The same is found in the history of the Roman Catholic Church, the SDA Church, and all others who hold to the teaching of Eternal Conscious Torment. “We are God’s people and you are not!”  Then they gleefully pronounce hell upon you for not being of their brand of Christianity. I’m sick of it, not only for what it is doing in this world, but for what it did to me.

So I am investigating an old teaching of the Church which sometime around the fourth century was consigned to the doctrinal scrap heap, probably because the hierarchy of the Church found that it was not very useful in keeping people in line.   I am about 98% convinced that Patristic Universalism is true, that God’s love is so overwhelming and beyond our understanding that it doesn’t stop at the grave, and it certainly is not in line with Dante’s morbid pictures of an eternal torment.
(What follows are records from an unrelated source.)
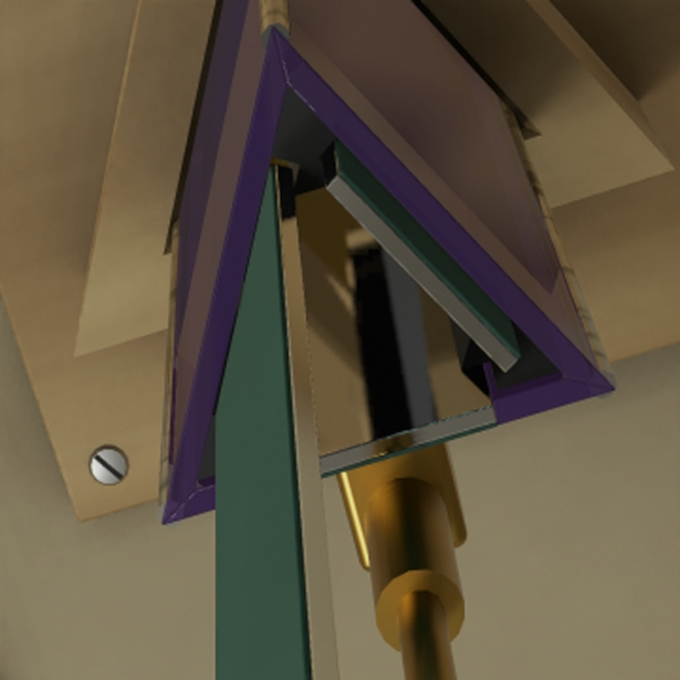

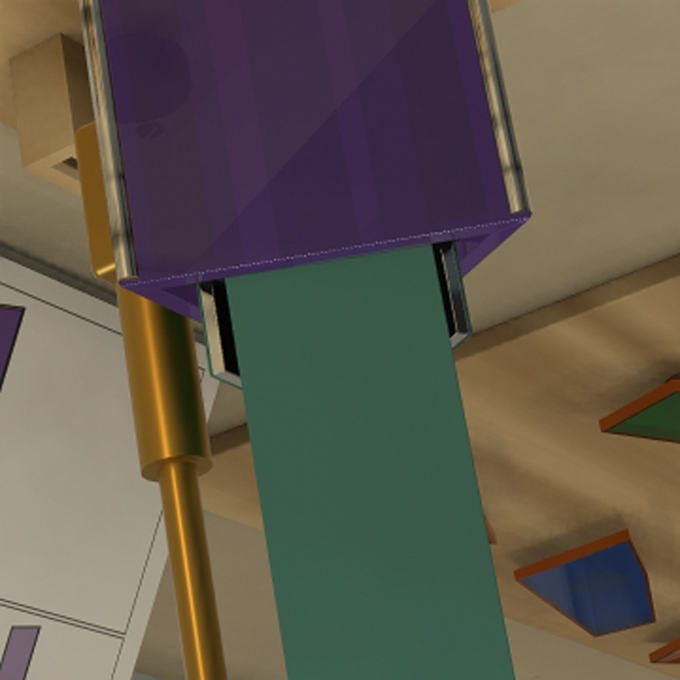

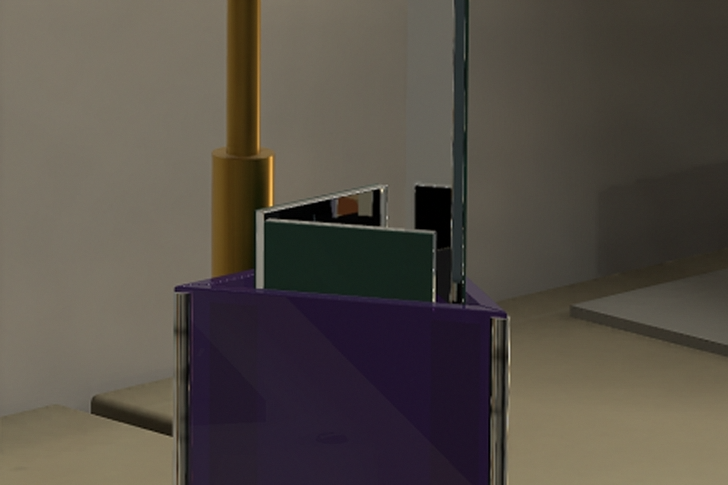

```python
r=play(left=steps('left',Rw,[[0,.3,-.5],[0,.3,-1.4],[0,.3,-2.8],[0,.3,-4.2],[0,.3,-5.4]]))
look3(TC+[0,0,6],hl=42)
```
And even though I wrote of the doubts with which I struggle regarding Universal Salvation in this blog post, what I wrote really doesn’t resonate within my heart.  The depths of my very being says that Patristic Universalism is the only belief that really shows the depths of God’s love, the reality of what drove Christ to the Cross, and the true justice of God – justice being the restoration of all things.

This morning I read reflection on an online quote from Urs Hans Von Balthasar:

Balthasar’s reflections on the mystery of Holy Saturday suggest the notion of universal salvation.  If the crucified Christ sojourns to the farthest regions of hell to disturb the loneliness of even the most hardened sinners,  does that mean that all people will be saved?  (My note: according to Romans 5:18, all are already saved.  The issue is not that, but whether or not they can and will receive it, either here or in the next life.) Balthasar wrote a book on the topic of apokatastasis not long before he died in which he examined the tradition on this topic (particularly the patristic tradition) and offered his own ideas.  His position on that topic closely resembles that of Rahner – he quotes Rahner several times in his book.  Balthasar argues that eternal loss is a possibility that each person must consider for himself or herself alone, though not for others, since hell is in essence the sinner utterly alone. (We in Orthodoxy takes issue with this idea. See Dr. Alexander Kalomiros’ speech The River of Fire ). But through the Cross and the Resurrection of  Christ, the saving love of God has been revealed and effected.   This means that the believer may hope that all will be saved.  (The Patristic Fathers spoke of it with more than just a “hope” but a real assurance that this is so).  To hope for one’s own salvation and not for the salvation of all would be unchristian, since Christ died for all.  He proposes the following thesis:  “Whoever reckons with the possibility of even only one person’s being lost besides himself is hardly able to love ureservedly…. Just the slightest nagging thought of a final hell for others tempts us, in moments in which human togetherness becomes especially difficult, to leave the other to himself.”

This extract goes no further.